Not long ago, one mid-afternoon I stopped into a Target store to pick up a prescription at the pharmacy. While neither the store nor the pharmacy counter were very busy that time of the day, I found myself waiting a bit longer than expected to get served for my pickup.
You see, when I reached the counter, there was only one other customer there–an older lady who had picked up her medication only moments before. She was clearly engaged in talking to the store clerk about some issues she was having–stresses brought on by family or health I guess. The clerk did not appear to be saying much; she was really allowing the customer to do some private venting of some sort. I did not see it very long (wanting to respect the lady’s privacy), but I do know that it lasted at least ten minutes.
When I rounded back and it appeared the customer was wrapping up, I went ahead and approached, making my presence as “next-in-line” more noticeable. When the previous customer moved on, I approached the counter and the clerk apologized for the delay–apparently she had noticed me approaching earlier.
“I’m so sorry if I kept you waiting,” she said.
“No problem,” I replied. “It sounded like she had a lot to share. Some people just need someone who will listen! Bless your heart for giving her a few minutes of your time.”

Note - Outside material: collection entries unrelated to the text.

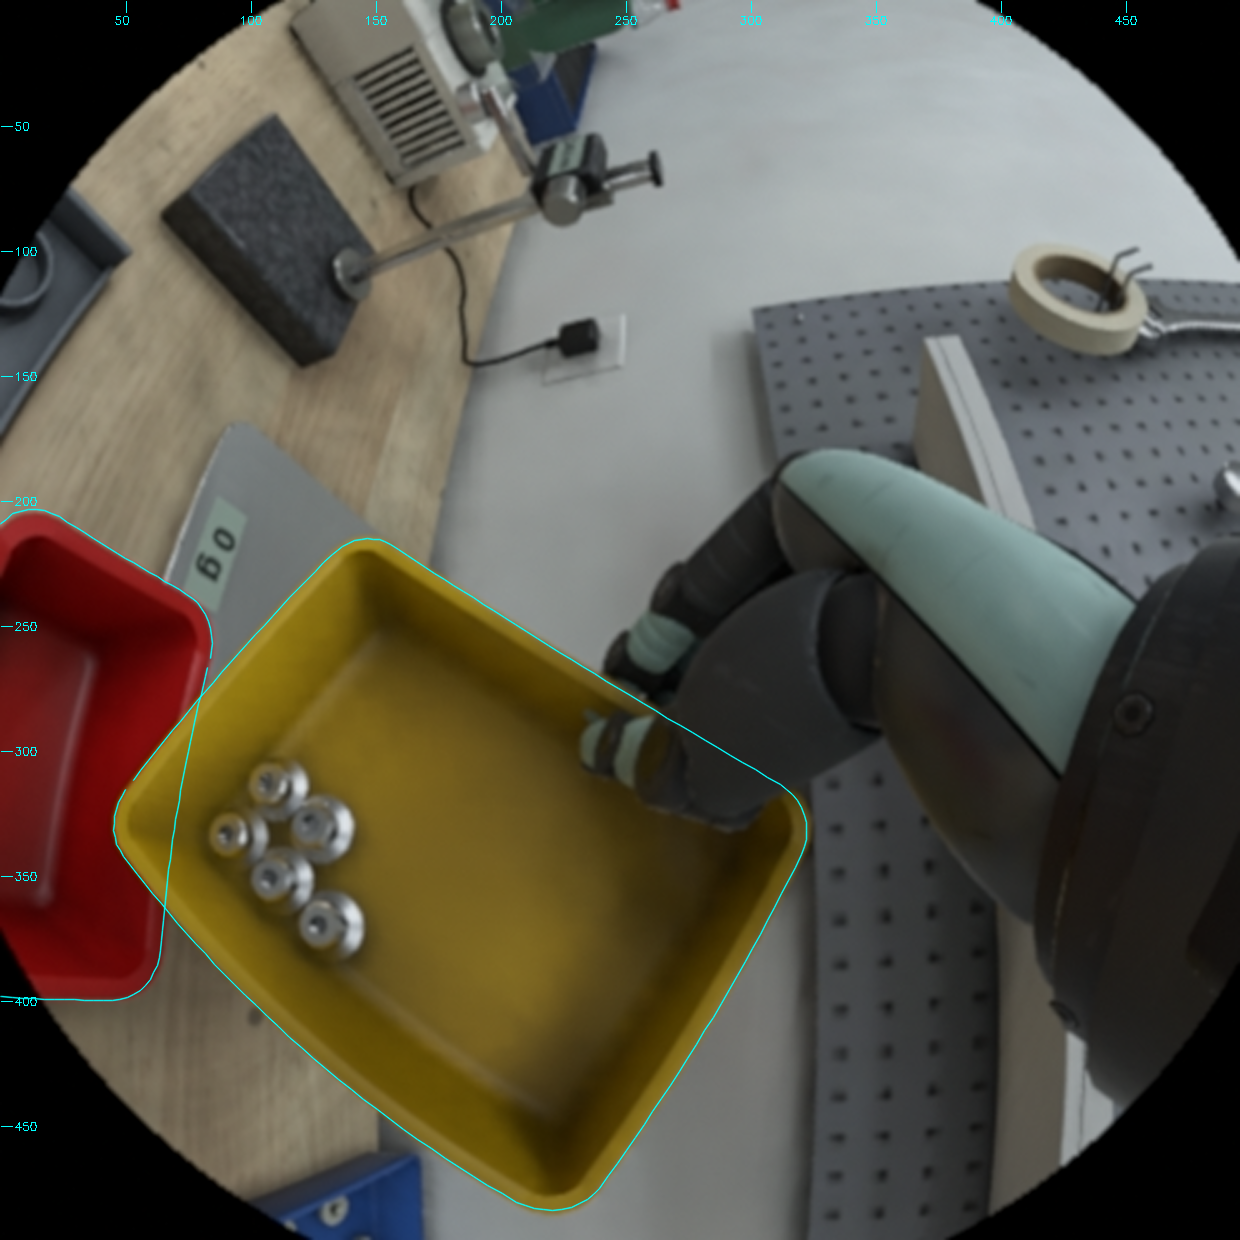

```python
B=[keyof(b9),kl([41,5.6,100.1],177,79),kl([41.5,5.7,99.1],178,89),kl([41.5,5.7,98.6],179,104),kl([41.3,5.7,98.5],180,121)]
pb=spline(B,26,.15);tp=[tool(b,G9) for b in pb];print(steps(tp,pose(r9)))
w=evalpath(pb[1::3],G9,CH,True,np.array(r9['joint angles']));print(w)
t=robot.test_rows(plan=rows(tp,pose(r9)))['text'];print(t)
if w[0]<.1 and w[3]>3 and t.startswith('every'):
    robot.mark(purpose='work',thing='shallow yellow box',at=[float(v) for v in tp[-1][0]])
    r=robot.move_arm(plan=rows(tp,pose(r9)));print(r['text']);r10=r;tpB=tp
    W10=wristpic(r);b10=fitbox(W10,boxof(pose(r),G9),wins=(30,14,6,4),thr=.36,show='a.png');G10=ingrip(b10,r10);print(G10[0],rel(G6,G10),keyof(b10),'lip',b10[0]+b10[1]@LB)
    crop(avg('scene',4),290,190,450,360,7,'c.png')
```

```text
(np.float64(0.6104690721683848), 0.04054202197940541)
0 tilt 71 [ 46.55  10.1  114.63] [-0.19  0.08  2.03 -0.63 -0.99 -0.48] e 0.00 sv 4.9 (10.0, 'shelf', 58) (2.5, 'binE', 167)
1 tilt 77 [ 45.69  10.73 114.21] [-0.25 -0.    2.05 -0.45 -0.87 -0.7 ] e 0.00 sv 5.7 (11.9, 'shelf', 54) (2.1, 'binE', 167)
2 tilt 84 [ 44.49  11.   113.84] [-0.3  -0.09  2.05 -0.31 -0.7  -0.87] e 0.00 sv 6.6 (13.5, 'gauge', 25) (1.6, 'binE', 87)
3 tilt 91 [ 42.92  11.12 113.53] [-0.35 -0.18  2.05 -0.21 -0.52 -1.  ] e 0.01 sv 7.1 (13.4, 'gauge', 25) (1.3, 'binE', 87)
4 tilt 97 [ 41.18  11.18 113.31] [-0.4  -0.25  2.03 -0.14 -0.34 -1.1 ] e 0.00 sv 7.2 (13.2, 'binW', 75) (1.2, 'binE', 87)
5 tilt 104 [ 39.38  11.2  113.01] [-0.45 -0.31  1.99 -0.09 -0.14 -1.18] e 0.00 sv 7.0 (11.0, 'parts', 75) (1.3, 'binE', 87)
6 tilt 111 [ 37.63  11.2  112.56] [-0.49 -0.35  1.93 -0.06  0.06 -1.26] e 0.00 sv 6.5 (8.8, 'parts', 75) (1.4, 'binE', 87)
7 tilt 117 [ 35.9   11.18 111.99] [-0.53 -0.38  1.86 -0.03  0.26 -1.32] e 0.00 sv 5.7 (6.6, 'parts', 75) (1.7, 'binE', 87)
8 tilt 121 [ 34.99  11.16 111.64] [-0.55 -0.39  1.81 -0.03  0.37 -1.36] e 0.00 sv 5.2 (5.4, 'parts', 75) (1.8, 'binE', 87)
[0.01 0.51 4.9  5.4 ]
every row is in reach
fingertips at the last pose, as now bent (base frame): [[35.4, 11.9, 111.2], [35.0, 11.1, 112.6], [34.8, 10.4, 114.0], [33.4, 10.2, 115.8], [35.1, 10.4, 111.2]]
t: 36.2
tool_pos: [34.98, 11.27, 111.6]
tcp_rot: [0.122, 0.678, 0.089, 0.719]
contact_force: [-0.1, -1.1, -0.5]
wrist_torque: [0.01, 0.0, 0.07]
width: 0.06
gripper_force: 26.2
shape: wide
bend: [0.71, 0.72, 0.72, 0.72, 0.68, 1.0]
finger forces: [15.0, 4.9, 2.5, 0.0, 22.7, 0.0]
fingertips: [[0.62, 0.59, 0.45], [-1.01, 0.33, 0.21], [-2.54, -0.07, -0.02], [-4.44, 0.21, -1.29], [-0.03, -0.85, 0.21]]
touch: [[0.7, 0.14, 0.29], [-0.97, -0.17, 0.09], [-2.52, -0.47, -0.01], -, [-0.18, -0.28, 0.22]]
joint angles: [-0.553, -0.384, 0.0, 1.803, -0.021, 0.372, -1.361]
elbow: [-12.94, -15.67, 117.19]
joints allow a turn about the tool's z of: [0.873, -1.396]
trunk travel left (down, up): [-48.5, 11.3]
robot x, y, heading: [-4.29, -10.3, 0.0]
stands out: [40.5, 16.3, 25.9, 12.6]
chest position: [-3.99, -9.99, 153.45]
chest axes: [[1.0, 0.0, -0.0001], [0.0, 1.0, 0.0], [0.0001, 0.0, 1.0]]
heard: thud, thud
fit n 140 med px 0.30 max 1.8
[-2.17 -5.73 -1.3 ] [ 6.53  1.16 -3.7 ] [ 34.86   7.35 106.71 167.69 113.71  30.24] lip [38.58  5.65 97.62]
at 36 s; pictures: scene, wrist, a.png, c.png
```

Just then it occurred to me the reality of that fact–that indeed there are so many people out there who are just desperate to be heard, validated and understood, if only for a few minutes.
Last week I was called to do a last-minute presentation (well, not really…I had it scheduled for a few weeks, but I only remembered it at the last minute!) at a business lunch meeting. It was only a ten-minute talk, so I kept it simple: “How to Listen in Three Steps,” which was adapted from material in my book Prospect & Flourish.
The message, which I had delivered countless times before, struck a chord with members of this group. All had acknowledged that they themselves often wish they were heard and understood more, and in turn also admitted to times when they could have done a better job listening to others. But all acknowledged that dire need to be heard, and to feel understood and validated.
This is one of the greatest gifts you can give another; indeed just as the store clerk did with the older lady at the pharmacy counter. As you seek to make new connections and find more prospects, what better approach can there be?
Everyone needs to be listened to and heard. Hone your listening skills; when someone reaches out and needs to share or vent, put your personal agenda aside and let them speak. It may be the best thing you will do that day.